I'm moving out of my parent's house in two days. I've moved out before, but this is the first time I've moved out with the intention not to be coming back at the end of the semester. I'm also moving to a degree that I've never done before. When I went off to school, I left most of my "stuff" and furniture here. Now, everything that can go with me is going. My mom said she wants my room "cleared" when I leave, or shortly thereafter. God only knows what kind of obnoxious decorating ideas they have for it after I'm gone.
Clearing one's room out to move is a chance for a great many things, and I have decided to enact a great purge. There are so many things that I've kept, unused and unwanted, for so long. Now is my chance to rid myself of these weights once and for all. Growing up, my father was an absolute packrat, who couldn't stand to throw anything away that perchance might contain some utility. He would keep old broken furnature and lighting fixtures with the half-hearted promise that he would try to fix them some day. He would store furniture for people who needed a little extra space, long after it was clear those people were never coming back to collect their items. We still have furniture from my uncle in the basement, that we've had since he divorced his wife and moved into a small apartment: over 10 years ago. We have entire areas in the basement filled with broken lawn furnature, or incomplete bed frames. We have a garage filled with pieces of scrap wood and piping from jobs long since completed, cabinets and chests filled with tools nobody remembers how to use, and closets filled with cleaners that are so old that their labels have since worn off. Now, the only way to find out what is in those bottles is to spray them and see what comes out. Our shed contains all sorts of overflow, two gasoline power generators (one is irrepairably broken), a power-washer sidwalk cleaner (we no longer have a pressure washer that I know of, and we've never had a sidewalk here), two snow blowers (neither of which work), a metal grinder wheel that isn't connected to a motor, and a thin veneer of discarded tools that never made it back into their appropriate drawers. My dad, in short, never found a piece of garbage he wouldn't try to store forever.

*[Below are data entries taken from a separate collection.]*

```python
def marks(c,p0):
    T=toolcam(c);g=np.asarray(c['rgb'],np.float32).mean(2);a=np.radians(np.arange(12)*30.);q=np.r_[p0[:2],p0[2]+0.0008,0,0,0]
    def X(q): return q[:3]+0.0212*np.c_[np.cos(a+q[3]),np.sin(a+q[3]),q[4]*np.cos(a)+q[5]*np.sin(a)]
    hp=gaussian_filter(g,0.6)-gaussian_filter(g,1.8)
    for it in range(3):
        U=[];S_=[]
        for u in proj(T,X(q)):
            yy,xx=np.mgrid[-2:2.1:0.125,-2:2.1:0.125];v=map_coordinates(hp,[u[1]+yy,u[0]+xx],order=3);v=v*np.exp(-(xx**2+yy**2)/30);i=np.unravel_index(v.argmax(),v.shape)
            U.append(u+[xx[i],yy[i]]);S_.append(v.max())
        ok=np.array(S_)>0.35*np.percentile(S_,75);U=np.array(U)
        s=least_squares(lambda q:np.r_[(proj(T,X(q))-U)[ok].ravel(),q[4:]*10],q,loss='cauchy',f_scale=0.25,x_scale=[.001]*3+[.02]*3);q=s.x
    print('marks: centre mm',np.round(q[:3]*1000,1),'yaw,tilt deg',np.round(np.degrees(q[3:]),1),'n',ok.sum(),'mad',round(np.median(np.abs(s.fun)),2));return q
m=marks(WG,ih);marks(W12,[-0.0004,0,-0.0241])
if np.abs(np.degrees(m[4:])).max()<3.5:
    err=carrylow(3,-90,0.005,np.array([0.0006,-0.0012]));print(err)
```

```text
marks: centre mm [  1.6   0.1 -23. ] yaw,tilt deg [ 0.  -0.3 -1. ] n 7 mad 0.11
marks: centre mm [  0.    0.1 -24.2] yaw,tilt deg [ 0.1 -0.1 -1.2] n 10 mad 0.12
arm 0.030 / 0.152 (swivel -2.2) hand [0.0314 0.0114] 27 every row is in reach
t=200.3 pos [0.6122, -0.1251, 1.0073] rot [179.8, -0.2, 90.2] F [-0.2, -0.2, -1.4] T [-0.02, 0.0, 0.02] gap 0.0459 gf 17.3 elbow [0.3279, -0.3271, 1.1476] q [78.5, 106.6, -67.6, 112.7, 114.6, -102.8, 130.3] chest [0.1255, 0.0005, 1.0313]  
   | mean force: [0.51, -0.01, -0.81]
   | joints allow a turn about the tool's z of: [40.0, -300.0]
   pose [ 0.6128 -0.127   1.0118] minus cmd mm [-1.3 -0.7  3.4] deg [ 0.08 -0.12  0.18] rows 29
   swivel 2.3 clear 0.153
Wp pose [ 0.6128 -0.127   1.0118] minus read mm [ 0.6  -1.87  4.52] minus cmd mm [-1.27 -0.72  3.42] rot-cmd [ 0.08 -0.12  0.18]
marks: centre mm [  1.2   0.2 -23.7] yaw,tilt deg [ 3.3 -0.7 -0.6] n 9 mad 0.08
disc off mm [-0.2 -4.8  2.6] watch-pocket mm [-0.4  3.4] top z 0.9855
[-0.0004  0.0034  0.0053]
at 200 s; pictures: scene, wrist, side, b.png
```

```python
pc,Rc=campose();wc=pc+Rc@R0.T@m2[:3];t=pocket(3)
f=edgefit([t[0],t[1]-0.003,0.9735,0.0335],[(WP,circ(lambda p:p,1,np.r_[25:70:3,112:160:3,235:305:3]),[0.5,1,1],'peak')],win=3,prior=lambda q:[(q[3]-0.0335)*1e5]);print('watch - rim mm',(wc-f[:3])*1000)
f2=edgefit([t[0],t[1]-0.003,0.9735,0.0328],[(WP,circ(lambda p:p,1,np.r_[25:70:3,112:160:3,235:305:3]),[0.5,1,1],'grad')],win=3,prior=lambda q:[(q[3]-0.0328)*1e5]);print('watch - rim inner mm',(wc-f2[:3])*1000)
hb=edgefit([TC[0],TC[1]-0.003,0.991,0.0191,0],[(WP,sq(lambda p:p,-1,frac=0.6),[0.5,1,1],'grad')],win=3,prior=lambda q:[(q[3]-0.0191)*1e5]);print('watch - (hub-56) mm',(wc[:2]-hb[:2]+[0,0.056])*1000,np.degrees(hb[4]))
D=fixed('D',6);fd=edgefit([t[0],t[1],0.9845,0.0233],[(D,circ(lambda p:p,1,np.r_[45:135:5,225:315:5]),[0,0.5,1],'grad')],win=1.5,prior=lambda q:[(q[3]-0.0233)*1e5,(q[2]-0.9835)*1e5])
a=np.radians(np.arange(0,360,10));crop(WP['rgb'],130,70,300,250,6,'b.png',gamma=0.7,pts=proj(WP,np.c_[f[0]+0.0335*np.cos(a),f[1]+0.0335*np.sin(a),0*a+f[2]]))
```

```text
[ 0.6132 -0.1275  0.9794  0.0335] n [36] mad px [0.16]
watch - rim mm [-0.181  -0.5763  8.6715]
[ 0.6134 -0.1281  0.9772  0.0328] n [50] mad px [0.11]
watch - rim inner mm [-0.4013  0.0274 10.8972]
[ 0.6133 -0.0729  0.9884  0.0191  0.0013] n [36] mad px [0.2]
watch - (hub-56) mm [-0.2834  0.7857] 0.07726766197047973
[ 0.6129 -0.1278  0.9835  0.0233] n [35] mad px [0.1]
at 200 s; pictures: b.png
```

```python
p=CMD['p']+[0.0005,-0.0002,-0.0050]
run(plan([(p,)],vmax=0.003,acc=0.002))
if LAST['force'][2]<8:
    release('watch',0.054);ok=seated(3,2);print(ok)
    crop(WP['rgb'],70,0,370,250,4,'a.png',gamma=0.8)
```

My mother was the polar opposite: She was a ruthless cleaning machine. When she got into one of her modes, there was nothing to do but watch in horror as all sorts of things went flying into the trash can. She would point and say "what is this?", but wouldn't care what it actually was. In my mother's world there was, as she was fond of saying, two categories of stuff: keep and trash. If something wasn't in the keep pile, it was in the trash pile. If we didn't know what it was, or what it was for, or when the last time we used it, it was most certainly not in the keep pile. It wasn't long ago when my mom threw away a car recall notice that I received from Honda because she wasn't sure if it was junk mail or not, and the default setting for all mail is junk. If I am not the first person to make it to the mailbox, chances are good I will never see most of my mail.
Like all people, I've picked up some traits from both parents. Like my mother, I tend to view things in terms of their utility, and I do throw enough away to keep from getting cluttered. Like my father, I have a tendency to hoard certain types of things, like CD cases or Videogames (and their related paraphernalia). Digging through my drawers I found a new collection of Windows 3.1 install disks (eight floppies in all) sealed in their original bag. How many people do you know that still have that laying around? I found two new, unopened, printer cartridges for printers that we don't even own anymore. Research papers left over from school that I'm never going to read again, clothing in the bottom of my drawers that isn't even mine. There's lots of weird crap in my room that's managed to stay out of harm's way for years, and now it's all going the way of the dodo.
I'm off to do some more packing now, I'm sure I'll be back with stories.